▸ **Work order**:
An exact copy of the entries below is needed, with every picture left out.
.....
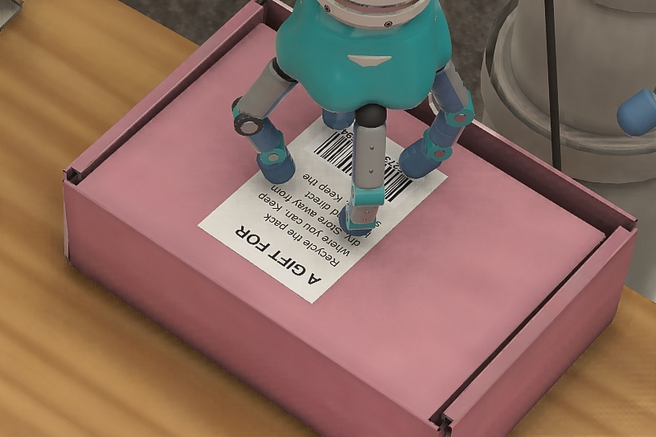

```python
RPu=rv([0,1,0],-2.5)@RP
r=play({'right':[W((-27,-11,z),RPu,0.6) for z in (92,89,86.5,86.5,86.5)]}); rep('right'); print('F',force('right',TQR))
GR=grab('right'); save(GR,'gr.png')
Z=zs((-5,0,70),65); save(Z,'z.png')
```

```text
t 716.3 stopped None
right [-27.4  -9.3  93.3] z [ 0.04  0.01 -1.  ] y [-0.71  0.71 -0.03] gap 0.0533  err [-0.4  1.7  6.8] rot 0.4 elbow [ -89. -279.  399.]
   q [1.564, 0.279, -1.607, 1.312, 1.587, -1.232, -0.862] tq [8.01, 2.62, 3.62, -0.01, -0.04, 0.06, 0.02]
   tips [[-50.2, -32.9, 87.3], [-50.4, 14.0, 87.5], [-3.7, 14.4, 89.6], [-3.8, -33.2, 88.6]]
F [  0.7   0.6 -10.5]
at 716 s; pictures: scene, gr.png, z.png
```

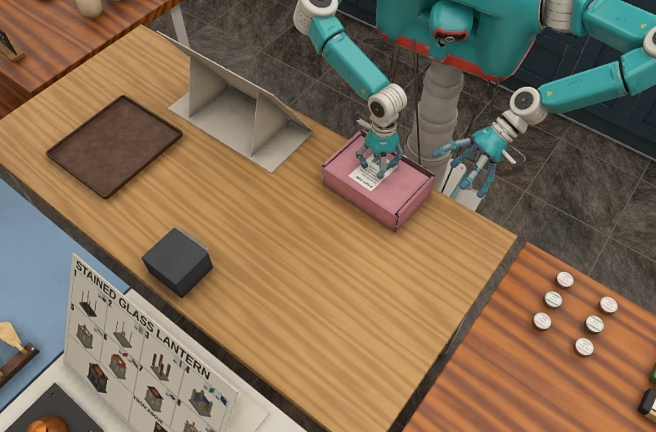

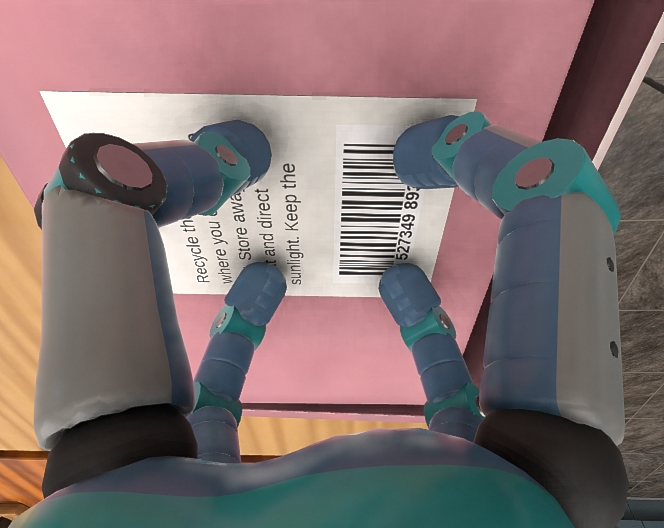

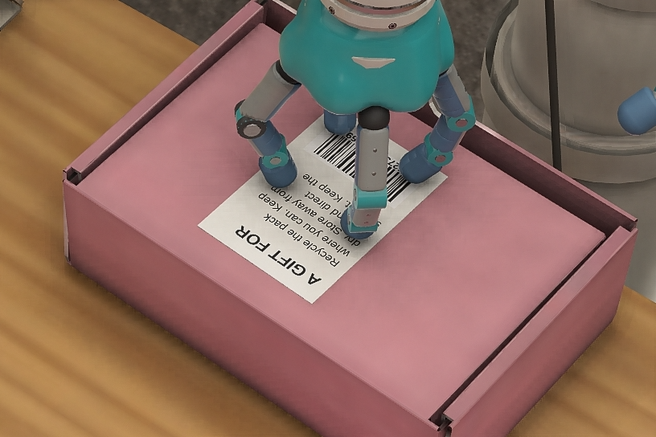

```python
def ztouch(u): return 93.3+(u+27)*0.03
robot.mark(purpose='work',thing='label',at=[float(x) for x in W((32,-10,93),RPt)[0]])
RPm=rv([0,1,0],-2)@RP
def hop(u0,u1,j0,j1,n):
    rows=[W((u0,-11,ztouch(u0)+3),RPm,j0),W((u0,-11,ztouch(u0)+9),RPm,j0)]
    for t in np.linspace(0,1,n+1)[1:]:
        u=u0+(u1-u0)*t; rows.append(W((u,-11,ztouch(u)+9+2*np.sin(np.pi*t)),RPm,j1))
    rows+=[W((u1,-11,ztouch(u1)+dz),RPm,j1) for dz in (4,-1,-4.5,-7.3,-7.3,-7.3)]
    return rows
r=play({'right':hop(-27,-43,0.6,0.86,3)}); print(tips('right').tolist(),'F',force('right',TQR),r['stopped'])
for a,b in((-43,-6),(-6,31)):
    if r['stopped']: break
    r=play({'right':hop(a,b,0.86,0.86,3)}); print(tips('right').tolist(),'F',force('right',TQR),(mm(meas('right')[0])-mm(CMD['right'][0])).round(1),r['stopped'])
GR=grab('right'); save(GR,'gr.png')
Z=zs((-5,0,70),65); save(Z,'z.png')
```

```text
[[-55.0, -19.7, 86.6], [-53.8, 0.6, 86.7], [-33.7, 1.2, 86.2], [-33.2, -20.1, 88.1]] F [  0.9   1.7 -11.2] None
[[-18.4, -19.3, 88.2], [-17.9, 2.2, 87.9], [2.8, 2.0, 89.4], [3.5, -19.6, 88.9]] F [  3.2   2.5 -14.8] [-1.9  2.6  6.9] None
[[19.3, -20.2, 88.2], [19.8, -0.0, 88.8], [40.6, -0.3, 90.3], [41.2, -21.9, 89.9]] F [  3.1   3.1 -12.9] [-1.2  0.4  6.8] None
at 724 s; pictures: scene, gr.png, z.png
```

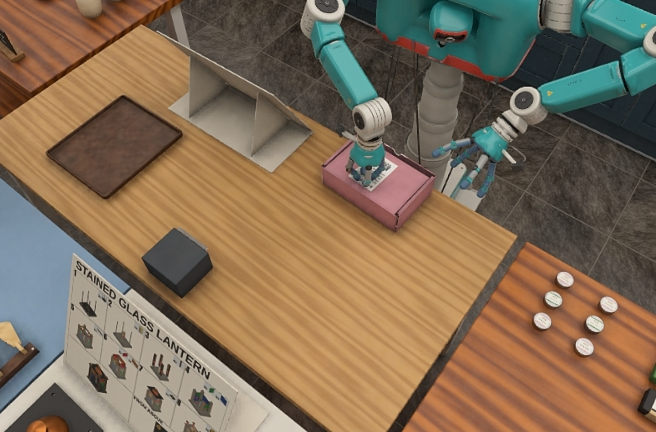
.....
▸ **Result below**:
```python
RPu=rv([0,1,0],-2.5)@RP
r=play({'right':[W((-27,-11,z),RPu,0.6) for z in (92,89,86.5,86.5,86.5)]}); rep('right'); print('F',force('right',TQR))
GR=grab('right'); save(GR,'gr.png')
Z=zs((-5,0,70),65); save(Z,'z.png')
```

```text
t 716.3 stopped None
right [-27.4  -9.3  93.3] z [ 0.04  0.01 -1.  ] y [-0.71  0.71 -0.03] gap 0.0533  err [-0.4  1.7  6.8] rot 0.4 elbow [ -89. -279.  399.]
   q [1.564, 0.279, -1.607, 1.312, 1.587, -1.232, -0.862] tq [8.01, 2.62, 3.62, -0.01, -0.04, 0.06, 0.02]
   tips [[-50.2, -32.9, 87.3], [-50.4, 14.0, 87.5], [-3.7, 14.4, 89.6], [-3.8, -33.2, 88.6]]
F [  0.7   0.6 -10.5]
at 716 s; pictures: scene, gr.png, z.png
```




```python
def ztouch(u): return 93.3+(u+27)*0.03
robot.mark(purpose='work',thing='label',at=[float(x) for x in W((32,-10,93),RPt)[0]])
RPm=rv([0,1,0],-2)@RP
def hop(u0,u1,j0,j1,n):
    rows=[W((u0,-11,ztouch(u0)+3),RPm,j0),W((u0,-11,ztouch(u0)+9),RPm,j0)]
    for t in np.linspace(0,1,n+1)[1:]:
        u=u0+(u1-u0)*t; rows.append(W((u,-11,ztouch(u)+9+2*np.sin(np.pi*t)),RPm,j1))
    rows+=[W((u1,-11,ztouch(u1)+dz),RPm,j1) for dz in (4,-1,-4.5,-7.3,-7.3,-7.3)]
    return rows
r=play({'right':hop(-27,-43,0.6,0.86,3)}); print(tips('right').tolist(),'F',force('right',TQR),r['stopped'])
for a,b in((-43,-6),(-6,31)):
    if r['stopped']: break
    r=play({'right':hop(a,b,0.86,0.86,3)}); print(tips('right').tolist(),'F',force('right',TQR),(mm(meas('right')[0])-mm(CMD['right'][0])).round(1),r['stopped'])
GR=grab('right'); save(GR,'gr.png')
Z=zs((-5,0,70),65); save(Z,'z.png')
```

```text
[[-55.0, -19.7, 86.6], [-53.8, 0.6, 86.7], [-33.7, 1.2, 86.2], [-33.2, -20.1, 88.1]] F [  0.9   1.7 -11.2] None
[[-18.4, -19.3, 88.2], [-17.9, 2.2, 87.9], [2.8, 2.0, 89.4], [3.5, -19.6, 88.9]] F [  3.2   2.5 -14.8] [-1.9  2.6  6.9] None
[[19.3, -20.2, 88.2], [19.8, -0.0, 88.8], [40.6, -0.3, 90.3], [41.2, -21.9, 89.9]] F [  3.1   3.1 -12.9] [-1.2  0.4  6.8] None
at 724 s; pictures: scene, gr.png, z.png
```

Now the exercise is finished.